The ED-based algorithm is capable of visualizing and quantifying the changes in capillary flows after the dMCA ligation in the mouse brain. (a, b, e, and f) The MF maps and (c, d, g and h) BF maps are given for both locations 1 and 2. The cross-sectional images of structural, blood flow, MF, and its bandwidth at the positions marked as dashed line in (a, b, e, and f) are given at the bottom row for locations 1 and 2, respectively. Location 1 (red box): before ligation, (a1 to a4); after ligation: (b1 to b4). Location 2 (green box): before ligation, (e1 to e4); after ligation: (f1 to f4). The enface image size is $1.4\times 1.4{\mathrm{mm}}^2$.

Fig. 8

Statistical analyses for capillary blood flow response to the ischemic injury for both locations 1 and 2. The same ROI is chosen before and after the dMCA ligation (see Fig. 6 for ROIs used for quantification).

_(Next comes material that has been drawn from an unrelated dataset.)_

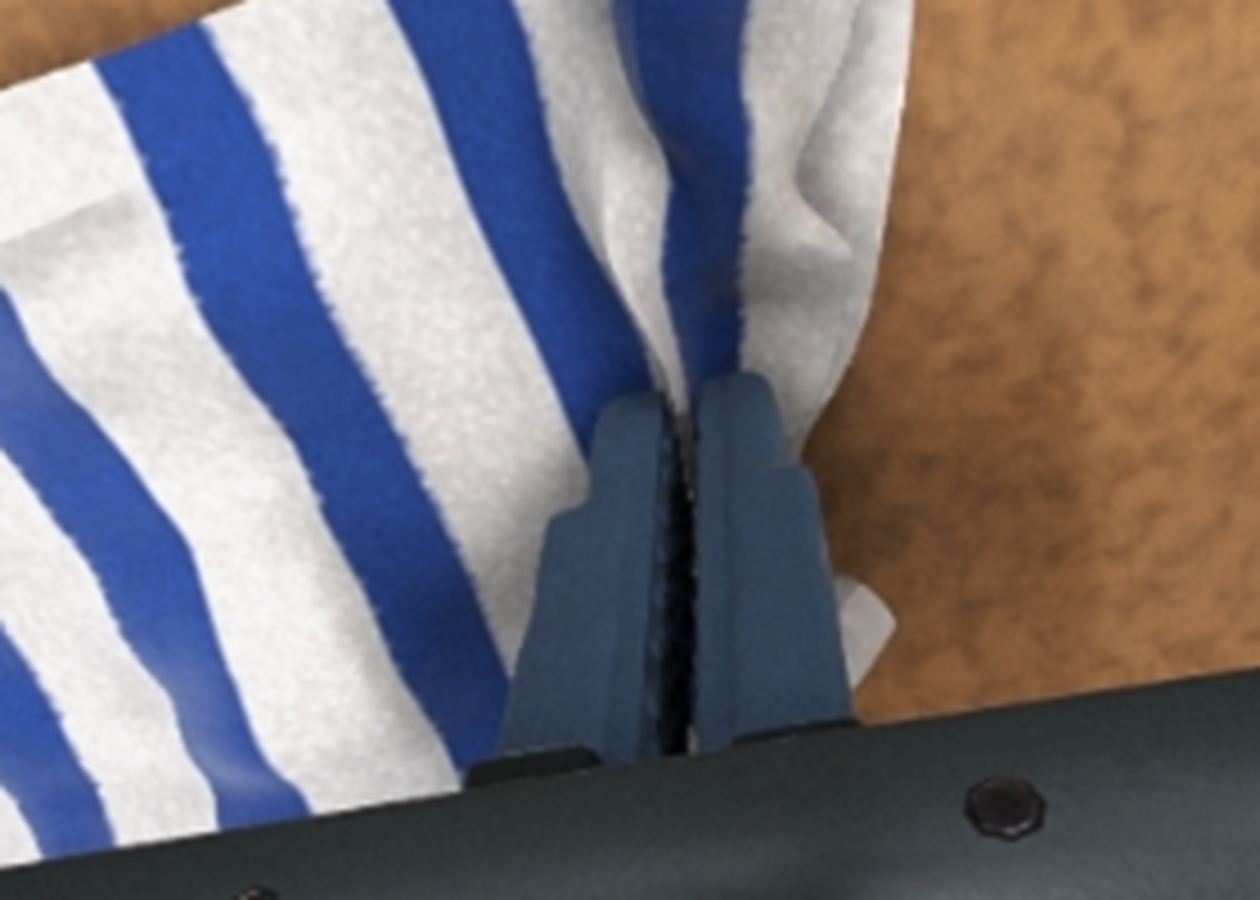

The quantification was performed to provide histogram distribution of the (a, c) MF and (b, d) BF, which indicate the spatial heterogeneity of capillary flows. The BF map indicates directly the temporal heterogeneity of the flow. The insets are the results of differentiation between the histogram functions before and after the dMCA ligation, where the negative value in the curve indicates the increase of the probability within this region, and the positive indicates the opposite. The enface image size is $1.4\times 1.4{\mathrm{mm}}^2$.